FPO Vs IPO And What Is The Difference
FPO Vs IPO And What Is The Difference
New IPOs are beginning to storm the market lead by the highly anticipated IPO of Facebook. This has prompted a number of questions from your readers regarding what the difference between and IPO and A FPO exactly where. FPO and IPO are initials that have more to them than meets the eye. FPO stands for follow up public offering while IPO stands for initial public offering. Depending on what type of return and what you are looking to get out the investment will determine which one you would choose.

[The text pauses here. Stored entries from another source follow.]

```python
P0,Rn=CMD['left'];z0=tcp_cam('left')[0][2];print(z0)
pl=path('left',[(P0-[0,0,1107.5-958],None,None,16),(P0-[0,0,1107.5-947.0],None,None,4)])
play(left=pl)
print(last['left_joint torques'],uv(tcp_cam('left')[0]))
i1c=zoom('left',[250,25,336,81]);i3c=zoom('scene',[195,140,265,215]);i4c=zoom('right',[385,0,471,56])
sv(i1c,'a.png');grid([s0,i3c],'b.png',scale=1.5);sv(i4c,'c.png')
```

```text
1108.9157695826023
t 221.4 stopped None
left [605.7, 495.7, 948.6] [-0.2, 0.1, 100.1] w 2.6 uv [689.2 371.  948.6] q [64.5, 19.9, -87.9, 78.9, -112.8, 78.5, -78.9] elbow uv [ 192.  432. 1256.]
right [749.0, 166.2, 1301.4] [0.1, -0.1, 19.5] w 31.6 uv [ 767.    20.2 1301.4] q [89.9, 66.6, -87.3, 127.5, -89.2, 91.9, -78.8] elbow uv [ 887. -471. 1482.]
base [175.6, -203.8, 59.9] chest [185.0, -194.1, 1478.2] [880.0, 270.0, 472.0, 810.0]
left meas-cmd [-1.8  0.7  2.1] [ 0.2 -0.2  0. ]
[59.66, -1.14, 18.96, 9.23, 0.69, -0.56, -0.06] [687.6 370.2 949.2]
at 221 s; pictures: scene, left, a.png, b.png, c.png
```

FPO Vs IPO And What Is The Difference: What Is An IPO
An IPO is issued when a company decides they want to go public and will offer shares to the public in return raising capital for the company. This can be seen with Facebook as they are trying to raise around 100 billion dollars of public money. IPOs can be very risky as the company is not neccessaryly proven yet and the scrutiny of being a publically traded stock can have its affect on the company. Although sometimes risky there is also a great deal of money to be made on IPOs if you choose right. Just look at Google which sky rocketed from its IPO price although this was helped by a great tech bull market for a few years.
FPO Vs IPO And What Is The Difference: What Is An FPO
An FPO is a follow up public offering which is usually issued when a company wants to raise a second round of capital. These can signal two different outcomes to the market, such as the company is struggling and needs more cash or they are growing and want to take advantage of the opportunities in the market. Generally speaking FPOs are safer investments as you will know the companies track record and what you are going to be getting yourself into before you purchase the existing shares.